Liang Liang12ORCID,Di Liping2,Huang Ting1,Wang Jiahui1,Lin Li2,Wang Lijuan1,Yang Minhua3

Affiliation:

1. School of Geography, Geomatics and Planning, Jiangsu Normal University, Xuzhou 221116, China

2. Center for Spatial Information Science and Systems, George Mason University, Fairfax, VA 22030, USA

3. School of Geosciences and Info-Physics, Central South University, Changsha 410083, China

Abstract

Novel hyperspectral indices, which are the first derivative normalized difference nitrogen index (FD-NDNI) and the first derivative ratio nitrogen vegetation index (FD-SRNI), were developed to estimate the leaf nitrogen content (LNC) of wheat. The field stress experiments were conducted with different nitrogen and water application rates across the growing season of wheat and 190 measurements were collected on canopy spectra and LNC under various treatments. The inversion models were constructed based on the dataset to evaluate the ability of various spectral indices to estimate LNC. A comparative analysis showed that the model accuracies of FD-NDNI and FD-SRNI were higher than those of other commonly used hyperspectral indices including mNDVI705, mSR, and NDVI705, which was indicated by higher R2 and lower root mean square error (RMSE) values. The least squares support vector regression (LS-SVR) and random forest regression (RFR) algorithms were then used to optimize the models constructed by FD-NDNI and FD-SRNI. The p-R2 values of the FD-NDNI_RFR and FD-SRNI_RFR models reached 0.874 and 0.872, respectively, which were higher than those of the exponential and SVR model and indicated that the RFR model was accurate.
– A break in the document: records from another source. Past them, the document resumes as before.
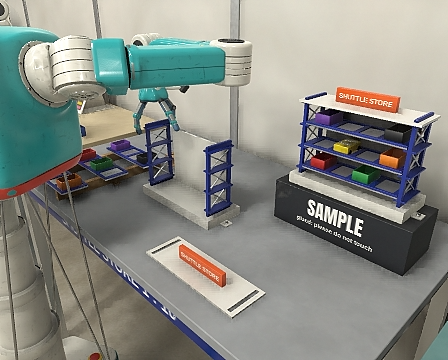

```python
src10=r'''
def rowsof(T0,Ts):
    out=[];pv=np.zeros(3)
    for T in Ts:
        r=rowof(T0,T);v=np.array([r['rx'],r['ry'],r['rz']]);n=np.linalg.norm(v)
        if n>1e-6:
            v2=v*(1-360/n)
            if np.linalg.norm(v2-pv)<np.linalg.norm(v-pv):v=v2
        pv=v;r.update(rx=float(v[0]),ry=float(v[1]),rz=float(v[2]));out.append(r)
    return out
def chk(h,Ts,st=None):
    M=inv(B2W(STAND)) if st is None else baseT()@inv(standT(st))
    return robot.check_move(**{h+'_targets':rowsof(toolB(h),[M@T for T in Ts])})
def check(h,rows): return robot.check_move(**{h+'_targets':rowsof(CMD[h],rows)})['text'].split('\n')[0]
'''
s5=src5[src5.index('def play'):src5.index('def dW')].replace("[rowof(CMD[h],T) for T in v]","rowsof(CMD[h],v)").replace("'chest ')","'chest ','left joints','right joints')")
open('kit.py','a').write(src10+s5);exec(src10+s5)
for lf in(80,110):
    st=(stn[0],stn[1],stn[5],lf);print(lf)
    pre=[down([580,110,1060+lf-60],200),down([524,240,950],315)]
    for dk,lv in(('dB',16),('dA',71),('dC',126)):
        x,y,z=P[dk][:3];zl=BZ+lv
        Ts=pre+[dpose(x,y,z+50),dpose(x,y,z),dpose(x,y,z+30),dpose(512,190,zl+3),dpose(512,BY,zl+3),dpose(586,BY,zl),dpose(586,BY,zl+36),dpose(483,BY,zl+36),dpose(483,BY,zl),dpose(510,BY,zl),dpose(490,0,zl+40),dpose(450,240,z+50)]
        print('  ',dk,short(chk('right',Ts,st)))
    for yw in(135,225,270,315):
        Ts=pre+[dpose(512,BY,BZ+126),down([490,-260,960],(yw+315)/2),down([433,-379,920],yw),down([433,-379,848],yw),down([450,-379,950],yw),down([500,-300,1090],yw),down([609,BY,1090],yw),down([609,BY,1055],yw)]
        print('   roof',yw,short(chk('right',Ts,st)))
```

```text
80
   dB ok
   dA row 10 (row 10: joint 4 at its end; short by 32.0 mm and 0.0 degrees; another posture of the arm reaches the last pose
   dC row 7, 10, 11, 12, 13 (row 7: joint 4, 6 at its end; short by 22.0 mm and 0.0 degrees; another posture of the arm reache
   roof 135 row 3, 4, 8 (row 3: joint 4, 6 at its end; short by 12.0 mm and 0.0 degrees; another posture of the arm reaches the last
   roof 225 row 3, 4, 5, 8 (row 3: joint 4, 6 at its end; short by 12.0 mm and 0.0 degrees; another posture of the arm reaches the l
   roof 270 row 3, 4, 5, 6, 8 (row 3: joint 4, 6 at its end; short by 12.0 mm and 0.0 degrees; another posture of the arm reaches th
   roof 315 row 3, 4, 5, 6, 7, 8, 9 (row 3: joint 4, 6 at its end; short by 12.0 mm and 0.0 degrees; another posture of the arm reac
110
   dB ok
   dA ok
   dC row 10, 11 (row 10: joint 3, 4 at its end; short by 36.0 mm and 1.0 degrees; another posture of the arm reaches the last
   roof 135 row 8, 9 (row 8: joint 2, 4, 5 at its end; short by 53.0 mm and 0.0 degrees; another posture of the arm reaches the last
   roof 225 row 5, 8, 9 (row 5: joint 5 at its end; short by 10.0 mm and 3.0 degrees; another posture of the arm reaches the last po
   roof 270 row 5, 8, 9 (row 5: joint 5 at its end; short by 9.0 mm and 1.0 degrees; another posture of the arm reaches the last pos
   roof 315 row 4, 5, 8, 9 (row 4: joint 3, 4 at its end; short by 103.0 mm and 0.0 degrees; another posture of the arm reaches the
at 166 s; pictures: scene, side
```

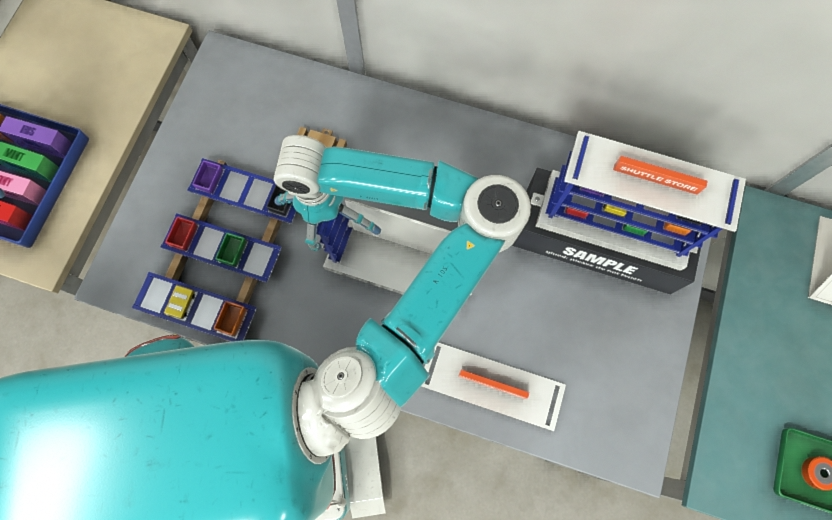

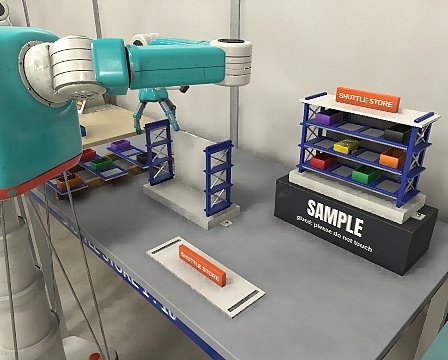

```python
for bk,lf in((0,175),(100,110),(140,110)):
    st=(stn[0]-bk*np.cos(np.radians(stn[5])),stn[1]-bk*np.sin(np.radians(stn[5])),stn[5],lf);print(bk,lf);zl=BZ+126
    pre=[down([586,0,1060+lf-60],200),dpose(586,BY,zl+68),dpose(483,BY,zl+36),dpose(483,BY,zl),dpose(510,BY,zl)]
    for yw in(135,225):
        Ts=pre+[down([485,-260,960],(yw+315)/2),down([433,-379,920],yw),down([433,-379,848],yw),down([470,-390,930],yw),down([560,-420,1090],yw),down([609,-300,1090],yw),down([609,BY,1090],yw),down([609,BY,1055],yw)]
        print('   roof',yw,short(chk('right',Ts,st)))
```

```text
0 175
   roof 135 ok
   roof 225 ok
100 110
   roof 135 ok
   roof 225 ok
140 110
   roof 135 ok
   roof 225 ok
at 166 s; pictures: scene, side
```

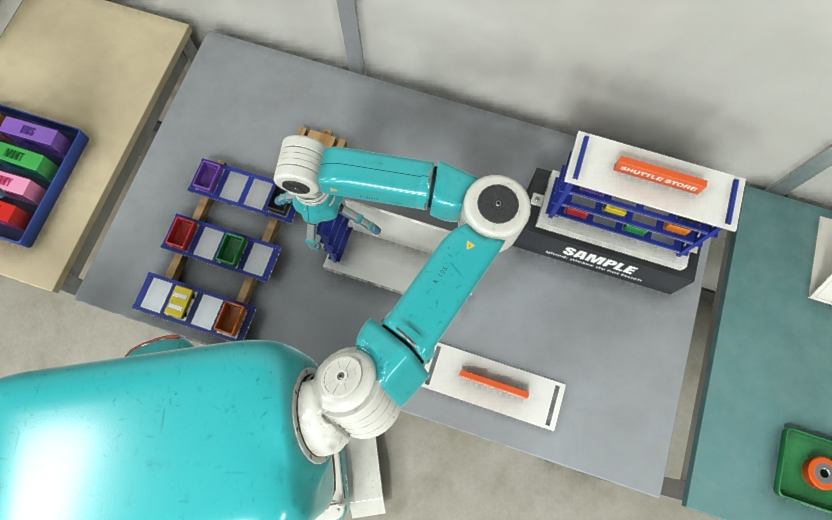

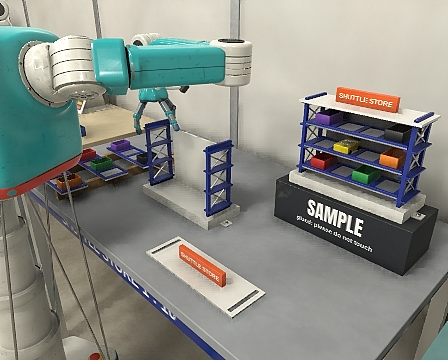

Using the RFR inversion model, remote sensing mapping for the Operative Modular Imaging Spectrometer (OMIS) image was accomplished. The remote sensing mapping of the OMIS image yielded an accuracy of R2 = 0.721 and RMSE = 0.540 for FD-NDNI and R2 = 0.720 and RMSE = 0.495 for FD-SRNI, which indicates that the similarity between the inversion value and the measured value was high. The results show that the new hyperspectral indices, i.e., FD-NDNI and FD-SRNI, are the optimal hyperspectral indices for estimating LNC and that the RFR algorithm is the preferred modeling method.

Funder

National Natural Science Foundation of China

Natural Science Foundation of Jiangsu Province

Open Fund of State Key Laboratory of Remote Sensing Science

project funded by the Priority Academic Program Development of Jiangsu Higher Education Institutions

Publisher

MDPI AG

Reference58 articles.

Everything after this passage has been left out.